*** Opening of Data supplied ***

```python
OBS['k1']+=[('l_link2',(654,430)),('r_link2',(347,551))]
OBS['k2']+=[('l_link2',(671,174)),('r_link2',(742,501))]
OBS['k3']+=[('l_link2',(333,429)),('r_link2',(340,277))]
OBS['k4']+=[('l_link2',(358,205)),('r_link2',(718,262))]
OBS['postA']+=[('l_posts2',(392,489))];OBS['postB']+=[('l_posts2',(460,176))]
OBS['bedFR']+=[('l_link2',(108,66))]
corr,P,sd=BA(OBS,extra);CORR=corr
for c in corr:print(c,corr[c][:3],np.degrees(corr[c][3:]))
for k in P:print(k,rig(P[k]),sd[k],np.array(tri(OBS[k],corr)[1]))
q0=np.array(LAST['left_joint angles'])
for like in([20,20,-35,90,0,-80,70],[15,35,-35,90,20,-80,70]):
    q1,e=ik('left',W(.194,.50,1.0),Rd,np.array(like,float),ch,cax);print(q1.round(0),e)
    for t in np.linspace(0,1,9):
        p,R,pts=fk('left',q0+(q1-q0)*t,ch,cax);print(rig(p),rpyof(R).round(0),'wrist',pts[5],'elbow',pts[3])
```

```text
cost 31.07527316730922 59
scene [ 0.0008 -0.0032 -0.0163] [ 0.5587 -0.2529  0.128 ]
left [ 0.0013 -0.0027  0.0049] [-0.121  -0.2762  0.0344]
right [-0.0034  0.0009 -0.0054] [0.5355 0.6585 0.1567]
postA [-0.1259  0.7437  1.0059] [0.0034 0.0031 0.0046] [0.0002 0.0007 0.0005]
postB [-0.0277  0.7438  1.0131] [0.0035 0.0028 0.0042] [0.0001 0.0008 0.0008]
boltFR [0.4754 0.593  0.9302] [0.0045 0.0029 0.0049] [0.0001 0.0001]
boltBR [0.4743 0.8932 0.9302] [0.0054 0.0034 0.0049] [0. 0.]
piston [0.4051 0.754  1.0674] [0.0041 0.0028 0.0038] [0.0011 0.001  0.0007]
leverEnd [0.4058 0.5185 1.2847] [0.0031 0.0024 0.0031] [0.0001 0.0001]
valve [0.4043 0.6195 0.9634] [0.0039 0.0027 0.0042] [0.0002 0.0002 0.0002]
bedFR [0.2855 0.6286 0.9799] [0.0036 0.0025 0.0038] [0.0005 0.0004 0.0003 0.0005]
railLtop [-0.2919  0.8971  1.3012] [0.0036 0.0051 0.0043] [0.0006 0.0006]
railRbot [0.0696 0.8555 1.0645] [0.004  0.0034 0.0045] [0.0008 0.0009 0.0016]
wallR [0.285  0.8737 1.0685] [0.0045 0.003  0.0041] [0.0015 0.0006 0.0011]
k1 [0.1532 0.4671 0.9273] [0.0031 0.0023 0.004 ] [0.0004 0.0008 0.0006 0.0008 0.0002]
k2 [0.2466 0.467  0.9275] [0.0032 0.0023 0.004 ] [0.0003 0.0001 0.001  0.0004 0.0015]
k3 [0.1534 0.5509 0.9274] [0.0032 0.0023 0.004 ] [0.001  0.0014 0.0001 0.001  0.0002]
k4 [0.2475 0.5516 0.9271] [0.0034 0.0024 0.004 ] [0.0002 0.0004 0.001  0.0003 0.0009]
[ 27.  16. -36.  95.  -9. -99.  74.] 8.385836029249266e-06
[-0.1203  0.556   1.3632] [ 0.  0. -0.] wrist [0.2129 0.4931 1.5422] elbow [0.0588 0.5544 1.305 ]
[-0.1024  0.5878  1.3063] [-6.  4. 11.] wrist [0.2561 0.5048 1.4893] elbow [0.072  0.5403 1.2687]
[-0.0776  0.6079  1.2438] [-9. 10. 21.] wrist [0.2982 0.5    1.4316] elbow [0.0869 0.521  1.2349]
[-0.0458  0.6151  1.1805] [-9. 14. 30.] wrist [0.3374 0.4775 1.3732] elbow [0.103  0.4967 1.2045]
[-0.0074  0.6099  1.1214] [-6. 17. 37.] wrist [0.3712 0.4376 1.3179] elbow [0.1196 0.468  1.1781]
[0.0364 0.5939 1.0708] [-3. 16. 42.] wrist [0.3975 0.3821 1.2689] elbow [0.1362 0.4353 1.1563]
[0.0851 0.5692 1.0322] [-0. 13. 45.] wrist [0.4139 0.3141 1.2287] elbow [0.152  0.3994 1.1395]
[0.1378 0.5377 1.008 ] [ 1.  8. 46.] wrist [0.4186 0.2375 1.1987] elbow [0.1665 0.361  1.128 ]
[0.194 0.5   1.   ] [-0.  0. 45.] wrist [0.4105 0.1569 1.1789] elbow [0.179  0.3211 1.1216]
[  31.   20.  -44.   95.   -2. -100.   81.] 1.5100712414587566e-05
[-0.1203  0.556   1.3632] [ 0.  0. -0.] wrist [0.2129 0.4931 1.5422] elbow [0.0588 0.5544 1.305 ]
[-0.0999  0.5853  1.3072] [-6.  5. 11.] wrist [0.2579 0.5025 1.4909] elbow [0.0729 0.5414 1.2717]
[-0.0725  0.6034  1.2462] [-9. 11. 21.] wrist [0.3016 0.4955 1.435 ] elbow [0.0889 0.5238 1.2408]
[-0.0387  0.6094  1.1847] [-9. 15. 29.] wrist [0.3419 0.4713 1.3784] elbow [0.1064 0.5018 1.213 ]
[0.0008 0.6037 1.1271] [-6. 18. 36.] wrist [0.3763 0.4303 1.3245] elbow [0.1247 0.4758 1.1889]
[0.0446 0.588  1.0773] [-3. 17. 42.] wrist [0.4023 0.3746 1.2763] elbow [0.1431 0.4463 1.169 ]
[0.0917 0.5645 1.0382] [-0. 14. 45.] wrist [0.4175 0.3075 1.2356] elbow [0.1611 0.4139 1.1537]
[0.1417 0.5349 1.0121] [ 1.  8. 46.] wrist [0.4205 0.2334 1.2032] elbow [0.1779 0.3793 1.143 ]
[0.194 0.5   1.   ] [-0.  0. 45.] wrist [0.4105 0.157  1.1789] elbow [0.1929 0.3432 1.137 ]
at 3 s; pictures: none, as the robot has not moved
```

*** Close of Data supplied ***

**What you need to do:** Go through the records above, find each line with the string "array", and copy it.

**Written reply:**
for k in P:print(k,rig(P[k]),sd[k],np.array(tri(OBS[k],corr)[1]))
q0=np.array(LAST['left_joint angles'])
    q1,e=ik('left',W(.194,.50,1.0),Rd,np.array(like,float),ch,cax);print(q1.round(0),e)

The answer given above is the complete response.